I know I’ve been rather absent from this little space this year, and while I’ve touched on the subject, I hadn’t really gone into detail on why.
When I started blogging, I knew I wanted to be transparent. I wanted to show the struggles, the triumphs, and everything in between that comes with being a mother. The stuff that I probably shouldn’t share.
I’ve been trying to write this post for months. My creative drive took a hard hit this year and anytime I sat down to write, I couldn’t get anything on the page. If I did manage to find some words, it felt inauthentic, and I’d just give up. I struggled trying to connect with my readers because I was struggling to connect with myself. If you’ve been following along a while you know that last year I had a difficult pregnancy, a difficult cesarean recovery, and then moved from the only place I’d ever known with my then 2 year old and 8 week old. I battled colic and food allergies with my 8 week old stuck in a town where I knew nothing and no one, which started brewing the perfect postpartum storm.
I battled postpartum with Mykenzi, but it seemed rather short lived and I was able to get back on my feet on my own. This time, things were very different.
My mental health has suffered all year. A kid with colic can tear down a Mama, and unless you’ve gone through it, you honestly have no idea how dark those days can be. A lot of our colic issue was directly related to what Rowan was eating and it took us months to figure out. Once he was 7 months old we finally figured out a diet that worked for him, the dark clouds started to part, and the sun began to shine … well, for Rowan anyway.
For me, the damage was done. The stress of a newborn, the stress of two under two, the stress of a move, the stress of having no help close by, the stress of colic, the stress of food allergies, all combined with postpartum had taken my mental stability and turned me into a shell of a person. I could barely carry on a normal conversation with people, and when I did manage to carry on a conversation, I spent hours after it ended dissecting and regretting everything I had said. I struggled with morbid thoughts, never about suicide (thankfully), but things like being scared to get into a car because what if? I didn’t want to blog, I didn’t want to go out to dinner, I didn’t want to do anything. I tried so hard to get through it myself. I prayed SO hard, and tried my hardest to give it all to God, but this beast was so much bigger than me.
After a year of unsuccessfully getting myself out of the black hole of anxiety, I asked for help. I was very adamant that I did not want I be on medication, but I told my Doctor I knew I was at a point where I didn’t have much choice. I’m sort of a crunchy mom, I was sure there was a natural approach I could take to help. I had tried every natural approach I could get my hands on, which helped, but didn’t kick it, so there I was, begging for mercy. I was terrified. I didn’t want to “feel” like I was on medication, and I certainly didn’t want to be a zombie. I wanted to feel things, but not feel like everything was a catastrophic idea. I was ashamed that it had come to this, I left that office defeated and with a prescription in hand.

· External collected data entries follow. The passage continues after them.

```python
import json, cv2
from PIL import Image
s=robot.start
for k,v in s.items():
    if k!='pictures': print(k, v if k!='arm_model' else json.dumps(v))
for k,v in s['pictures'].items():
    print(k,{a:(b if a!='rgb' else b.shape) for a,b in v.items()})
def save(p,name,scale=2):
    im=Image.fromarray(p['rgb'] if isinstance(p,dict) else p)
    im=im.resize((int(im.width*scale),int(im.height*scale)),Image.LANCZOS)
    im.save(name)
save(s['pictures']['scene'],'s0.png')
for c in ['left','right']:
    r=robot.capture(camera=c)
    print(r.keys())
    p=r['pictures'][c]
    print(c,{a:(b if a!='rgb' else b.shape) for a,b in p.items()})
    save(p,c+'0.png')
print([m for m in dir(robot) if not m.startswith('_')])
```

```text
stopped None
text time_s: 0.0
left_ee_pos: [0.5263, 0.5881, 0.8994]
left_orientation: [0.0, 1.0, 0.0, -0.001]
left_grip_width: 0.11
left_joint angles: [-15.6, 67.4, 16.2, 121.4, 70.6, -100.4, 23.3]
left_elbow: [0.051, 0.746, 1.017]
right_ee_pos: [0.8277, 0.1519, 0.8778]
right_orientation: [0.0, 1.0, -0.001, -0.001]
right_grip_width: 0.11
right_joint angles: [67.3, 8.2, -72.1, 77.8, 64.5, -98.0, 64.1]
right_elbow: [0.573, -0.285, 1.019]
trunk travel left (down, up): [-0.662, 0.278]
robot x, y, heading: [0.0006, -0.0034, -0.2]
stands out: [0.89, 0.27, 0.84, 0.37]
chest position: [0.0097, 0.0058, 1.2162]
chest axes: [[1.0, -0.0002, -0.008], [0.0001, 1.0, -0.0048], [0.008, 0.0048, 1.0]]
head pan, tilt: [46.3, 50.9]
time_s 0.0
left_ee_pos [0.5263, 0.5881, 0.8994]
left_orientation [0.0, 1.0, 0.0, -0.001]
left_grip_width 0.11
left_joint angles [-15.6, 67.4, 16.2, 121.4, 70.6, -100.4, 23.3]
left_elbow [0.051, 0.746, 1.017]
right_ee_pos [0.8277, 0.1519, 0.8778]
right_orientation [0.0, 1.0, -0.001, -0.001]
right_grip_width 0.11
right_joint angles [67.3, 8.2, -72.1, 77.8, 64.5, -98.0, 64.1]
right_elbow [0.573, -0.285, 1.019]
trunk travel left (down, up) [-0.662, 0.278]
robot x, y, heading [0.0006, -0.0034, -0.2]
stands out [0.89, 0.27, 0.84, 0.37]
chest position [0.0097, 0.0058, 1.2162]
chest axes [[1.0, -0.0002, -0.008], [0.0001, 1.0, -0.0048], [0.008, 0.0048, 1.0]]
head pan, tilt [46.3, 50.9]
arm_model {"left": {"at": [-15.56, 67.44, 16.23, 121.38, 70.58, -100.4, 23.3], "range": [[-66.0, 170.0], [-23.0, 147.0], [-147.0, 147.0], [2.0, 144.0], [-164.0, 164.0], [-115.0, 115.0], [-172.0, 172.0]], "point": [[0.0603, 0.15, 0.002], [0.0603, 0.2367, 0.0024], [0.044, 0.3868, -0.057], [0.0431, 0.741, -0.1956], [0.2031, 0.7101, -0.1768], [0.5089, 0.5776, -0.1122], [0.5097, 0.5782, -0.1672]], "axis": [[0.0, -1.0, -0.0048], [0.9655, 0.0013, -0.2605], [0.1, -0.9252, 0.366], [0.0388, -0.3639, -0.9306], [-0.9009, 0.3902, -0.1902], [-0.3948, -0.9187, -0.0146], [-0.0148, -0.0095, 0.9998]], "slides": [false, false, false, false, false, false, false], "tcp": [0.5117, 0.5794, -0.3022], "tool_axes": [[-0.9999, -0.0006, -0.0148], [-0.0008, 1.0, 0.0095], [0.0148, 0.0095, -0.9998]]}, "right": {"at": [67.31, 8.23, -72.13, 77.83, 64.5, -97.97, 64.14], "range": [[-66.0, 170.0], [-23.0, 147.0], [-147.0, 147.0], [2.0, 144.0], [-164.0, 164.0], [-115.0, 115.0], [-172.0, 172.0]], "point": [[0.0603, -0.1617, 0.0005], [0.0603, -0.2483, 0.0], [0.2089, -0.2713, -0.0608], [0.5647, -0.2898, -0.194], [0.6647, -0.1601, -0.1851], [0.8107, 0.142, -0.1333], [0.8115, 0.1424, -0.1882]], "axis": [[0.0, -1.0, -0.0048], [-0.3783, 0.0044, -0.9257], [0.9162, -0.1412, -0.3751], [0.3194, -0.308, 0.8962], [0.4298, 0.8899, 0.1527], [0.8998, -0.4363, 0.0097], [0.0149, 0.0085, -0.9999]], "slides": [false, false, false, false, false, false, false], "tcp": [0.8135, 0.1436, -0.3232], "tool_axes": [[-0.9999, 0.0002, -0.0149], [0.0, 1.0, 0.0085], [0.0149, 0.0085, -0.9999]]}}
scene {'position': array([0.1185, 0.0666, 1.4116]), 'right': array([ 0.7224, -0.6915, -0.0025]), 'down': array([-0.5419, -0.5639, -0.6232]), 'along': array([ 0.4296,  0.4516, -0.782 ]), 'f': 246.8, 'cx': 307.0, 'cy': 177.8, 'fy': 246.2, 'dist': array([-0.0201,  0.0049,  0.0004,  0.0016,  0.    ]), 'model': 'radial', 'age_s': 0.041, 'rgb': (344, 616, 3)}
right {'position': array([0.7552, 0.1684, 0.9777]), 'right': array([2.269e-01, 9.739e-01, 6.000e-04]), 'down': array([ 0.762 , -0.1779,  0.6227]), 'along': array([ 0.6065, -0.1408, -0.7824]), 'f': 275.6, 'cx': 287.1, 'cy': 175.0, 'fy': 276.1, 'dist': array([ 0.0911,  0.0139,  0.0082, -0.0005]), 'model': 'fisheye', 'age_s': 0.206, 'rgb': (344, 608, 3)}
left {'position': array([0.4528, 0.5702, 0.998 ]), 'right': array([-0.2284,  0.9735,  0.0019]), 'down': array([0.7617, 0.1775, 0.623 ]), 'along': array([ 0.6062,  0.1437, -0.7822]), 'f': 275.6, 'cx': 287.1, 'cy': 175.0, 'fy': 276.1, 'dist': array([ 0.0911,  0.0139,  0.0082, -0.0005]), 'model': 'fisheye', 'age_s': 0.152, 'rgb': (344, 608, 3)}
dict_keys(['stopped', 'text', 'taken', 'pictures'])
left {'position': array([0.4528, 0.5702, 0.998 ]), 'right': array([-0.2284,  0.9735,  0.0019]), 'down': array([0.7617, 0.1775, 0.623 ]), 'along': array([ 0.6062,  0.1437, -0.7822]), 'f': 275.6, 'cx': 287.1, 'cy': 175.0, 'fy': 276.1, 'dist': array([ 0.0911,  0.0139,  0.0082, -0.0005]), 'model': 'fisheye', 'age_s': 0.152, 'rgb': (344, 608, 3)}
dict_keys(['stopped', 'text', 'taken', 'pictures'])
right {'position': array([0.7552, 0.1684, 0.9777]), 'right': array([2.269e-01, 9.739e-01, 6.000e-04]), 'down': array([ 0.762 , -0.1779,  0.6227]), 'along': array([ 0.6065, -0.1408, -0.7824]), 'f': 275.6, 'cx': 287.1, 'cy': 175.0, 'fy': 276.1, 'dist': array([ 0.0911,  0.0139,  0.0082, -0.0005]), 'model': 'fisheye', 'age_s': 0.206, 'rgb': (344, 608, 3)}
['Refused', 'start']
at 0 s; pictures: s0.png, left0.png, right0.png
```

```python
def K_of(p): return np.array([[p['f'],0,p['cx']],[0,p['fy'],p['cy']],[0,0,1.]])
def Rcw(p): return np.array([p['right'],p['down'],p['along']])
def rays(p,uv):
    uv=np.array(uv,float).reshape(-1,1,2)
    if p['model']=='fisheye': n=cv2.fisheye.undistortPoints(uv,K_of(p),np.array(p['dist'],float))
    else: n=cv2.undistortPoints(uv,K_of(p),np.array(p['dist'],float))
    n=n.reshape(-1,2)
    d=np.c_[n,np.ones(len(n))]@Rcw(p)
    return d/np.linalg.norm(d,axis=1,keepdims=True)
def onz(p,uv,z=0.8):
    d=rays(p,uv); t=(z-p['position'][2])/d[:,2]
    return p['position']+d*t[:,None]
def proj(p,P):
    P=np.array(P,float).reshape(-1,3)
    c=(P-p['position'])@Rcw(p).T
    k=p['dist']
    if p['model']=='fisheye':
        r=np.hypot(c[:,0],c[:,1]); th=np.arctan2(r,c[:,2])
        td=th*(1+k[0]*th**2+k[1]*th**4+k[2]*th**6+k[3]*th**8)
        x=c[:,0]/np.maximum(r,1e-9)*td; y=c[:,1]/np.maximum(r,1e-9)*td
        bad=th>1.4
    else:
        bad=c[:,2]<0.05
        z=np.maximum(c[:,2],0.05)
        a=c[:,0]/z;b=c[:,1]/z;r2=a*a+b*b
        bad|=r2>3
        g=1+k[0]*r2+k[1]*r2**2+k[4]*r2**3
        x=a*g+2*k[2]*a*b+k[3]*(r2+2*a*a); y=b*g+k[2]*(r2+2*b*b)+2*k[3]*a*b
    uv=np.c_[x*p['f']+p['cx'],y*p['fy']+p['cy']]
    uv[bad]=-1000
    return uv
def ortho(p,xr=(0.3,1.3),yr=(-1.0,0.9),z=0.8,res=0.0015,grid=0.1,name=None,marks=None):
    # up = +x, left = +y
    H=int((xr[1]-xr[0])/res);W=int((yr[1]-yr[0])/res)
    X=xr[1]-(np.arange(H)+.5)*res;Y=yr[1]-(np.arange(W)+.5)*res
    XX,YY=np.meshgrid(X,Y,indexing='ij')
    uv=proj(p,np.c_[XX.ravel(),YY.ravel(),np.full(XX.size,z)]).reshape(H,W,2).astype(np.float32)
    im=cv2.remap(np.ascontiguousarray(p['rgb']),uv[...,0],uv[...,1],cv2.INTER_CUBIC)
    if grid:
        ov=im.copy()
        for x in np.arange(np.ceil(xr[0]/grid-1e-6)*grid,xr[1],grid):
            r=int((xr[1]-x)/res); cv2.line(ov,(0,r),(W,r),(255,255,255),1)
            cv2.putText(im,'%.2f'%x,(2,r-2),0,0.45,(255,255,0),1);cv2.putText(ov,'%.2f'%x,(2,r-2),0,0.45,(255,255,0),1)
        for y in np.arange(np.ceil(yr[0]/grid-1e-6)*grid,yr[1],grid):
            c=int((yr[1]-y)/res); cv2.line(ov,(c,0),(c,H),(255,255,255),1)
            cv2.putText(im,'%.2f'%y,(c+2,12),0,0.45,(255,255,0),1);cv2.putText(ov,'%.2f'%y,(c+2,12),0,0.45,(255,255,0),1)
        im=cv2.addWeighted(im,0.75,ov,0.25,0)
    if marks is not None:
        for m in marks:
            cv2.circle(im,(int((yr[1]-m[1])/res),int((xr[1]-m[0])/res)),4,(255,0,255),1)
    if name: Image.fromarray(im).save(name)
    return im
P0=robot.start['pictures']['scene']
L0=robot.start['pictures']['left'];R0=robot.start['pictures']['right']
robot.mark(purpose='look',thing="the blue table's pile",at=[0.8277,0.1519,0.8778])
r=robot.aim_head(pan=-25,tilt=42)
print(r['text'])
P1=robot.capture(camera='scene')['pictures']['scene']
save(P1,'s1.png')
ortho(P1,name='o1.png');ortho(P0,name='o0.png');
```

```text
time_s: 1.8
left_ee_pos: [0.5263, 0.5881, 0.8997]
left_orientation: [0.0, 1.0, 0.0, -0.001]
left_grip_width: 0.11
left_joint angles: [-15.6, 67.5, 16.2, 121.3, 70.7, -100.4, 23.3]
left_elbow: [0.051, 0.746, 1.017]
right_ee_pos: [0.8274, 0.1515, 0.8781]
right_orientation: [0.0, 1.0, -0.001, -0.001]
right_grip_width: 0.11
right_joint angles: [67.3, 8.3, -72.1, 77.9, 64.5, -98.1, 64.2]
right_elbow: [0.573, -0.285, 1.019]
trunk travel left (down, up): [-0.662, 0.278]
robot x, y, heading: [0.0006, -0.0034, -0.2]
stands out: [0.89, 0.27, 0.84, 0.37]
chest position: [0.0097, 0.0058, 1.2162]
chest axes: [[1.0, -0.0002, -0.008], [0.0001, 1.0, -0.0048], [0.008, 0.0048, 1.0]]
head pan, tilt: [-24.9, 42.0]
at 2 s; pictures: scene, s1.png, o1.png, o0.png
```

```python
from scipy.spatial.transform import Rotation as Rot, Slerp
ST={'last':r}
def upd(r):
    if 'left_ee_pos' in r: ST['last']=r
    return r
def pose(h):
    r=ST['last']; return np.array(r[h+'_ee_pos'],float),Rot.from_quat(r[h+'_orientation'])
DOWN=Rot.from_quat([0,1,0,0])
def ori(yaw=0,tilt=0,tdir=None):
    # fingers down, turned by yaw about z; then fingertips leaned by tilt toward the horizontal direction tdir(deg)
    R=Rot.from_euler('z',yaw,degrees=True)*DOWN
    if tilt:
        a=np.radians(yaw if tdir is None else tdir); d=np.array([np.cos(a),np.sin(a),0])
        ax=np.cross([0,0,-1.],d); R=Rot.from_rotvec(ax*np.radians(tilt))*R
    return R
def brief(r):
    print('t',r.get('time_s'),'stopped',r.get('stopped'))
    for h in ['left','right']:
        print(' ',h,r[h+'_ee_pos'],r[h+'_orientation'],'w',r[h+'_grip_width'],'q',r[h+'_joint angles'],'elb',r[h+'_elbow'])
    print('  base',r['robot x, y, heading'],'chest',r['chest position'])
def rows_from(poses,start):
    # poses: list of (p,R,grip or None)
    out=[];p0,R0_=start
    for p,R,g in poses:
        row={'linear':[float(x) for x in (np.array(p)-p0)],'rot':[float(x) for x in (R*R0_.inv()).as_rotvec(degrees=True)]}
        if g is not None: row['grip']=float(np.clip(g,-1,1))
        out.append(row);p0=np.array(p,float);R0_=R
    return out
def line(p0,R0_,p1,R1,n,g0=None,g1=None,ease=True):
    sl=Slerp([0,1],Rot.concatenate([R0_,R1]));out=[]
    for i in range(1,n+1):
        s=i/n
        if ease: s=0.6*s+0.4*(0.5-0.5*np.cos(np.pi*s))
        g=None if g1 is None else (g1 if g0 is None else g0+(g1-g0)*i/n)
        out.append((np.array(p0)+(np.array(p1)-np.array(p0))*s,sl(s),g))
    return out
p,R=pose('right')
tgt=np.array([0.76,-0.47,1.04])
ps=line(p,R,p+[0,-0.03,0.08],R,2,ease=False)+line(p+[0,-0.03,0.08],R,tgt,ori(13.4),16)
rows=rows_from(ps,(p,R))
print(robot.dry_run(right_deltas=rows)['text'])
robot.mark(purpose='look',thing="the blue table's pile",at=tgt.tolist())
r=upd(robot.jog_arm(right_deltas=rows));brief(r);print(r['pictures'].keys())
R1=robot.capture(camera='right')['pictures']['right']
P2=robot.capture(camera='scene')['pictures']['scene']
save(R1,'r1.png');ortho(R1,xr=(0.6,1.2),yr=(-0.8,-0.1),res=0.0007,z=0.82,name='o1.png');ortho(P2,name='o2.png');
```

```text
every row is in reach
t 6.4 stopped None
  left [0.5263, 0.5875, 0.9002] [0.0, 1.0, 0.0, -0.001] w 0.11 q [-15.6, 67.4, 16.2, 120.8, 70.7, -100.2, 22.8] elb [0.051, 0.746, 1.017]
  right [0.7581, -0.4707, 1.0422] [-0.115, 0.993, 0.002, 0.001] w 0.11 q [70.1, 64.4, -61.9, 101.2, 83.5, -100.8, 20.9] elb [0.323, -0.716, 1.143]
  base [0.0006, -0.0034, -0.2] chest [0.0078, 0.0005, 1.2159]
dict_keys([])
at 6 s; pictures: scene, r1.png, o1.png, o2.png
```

I felt like a crunchy failure that let Big Pharma creep their way into my body.
I spent an entire year trying to avoid medication because society tells you it’s weak, and the crunchy world tells you to steer clear at all costs. What I didn’t prepare myself for was how I’d actually feel on that medication, and honestly, I felt amazing. My head was clear, I felt refreshed, I felt motivated, I felt like MYSELF, and for the first time in forever when a plane flew over my house I didn’t fear that it was falling out of the sky and into my home. It sounds ridiculous, and well, that’s because it is, but try telling that to high functioning anxiety.
Something I avoided for so long because of a stigma actually helped me piece myself back together. It showed me that the last thing I should be feeling is ashamed because I’m a better person with its help. I’m a better wife, I’m a better mom, I’m a better me. I told my Husband at that appointment that I wouldn’t tell a soul I had given into medication. I was scared of being judged, or scared of being seen as weak, or being labeled as crazy. I wasn’t going to share that here, no way. But, when I saw the positive changes and could think clearer, I knew someone else out there was struggling and needed to know it was okay to ask for help.
I honestly had no idea I was living under a dark cloud for so long. The way I feel is the best I have felt in years. So please, if you are struggling, don’t be afraid to ask for help. The very thing you are scared of could be the very thing that helps you get your life back. I will always advocate for finding a natural approach to things, but sometimes things are just so far out of your hands that modern medicine can be useful. Also, if you are silently struggling and just want to talk to someone, I am always willing to listen.
So, that’s where I’ve been. Trapped inside my own head. Thanks for bearing with me as I got myself together. While this year has been a huge struggle, it has also been quite the learning year. I have grown in so many ways that I would struggle all over again. With an eventful 2017, I’m looking forward to a bright 2018. I’m ready to reclaim this little space and make regular rambling pit stops again.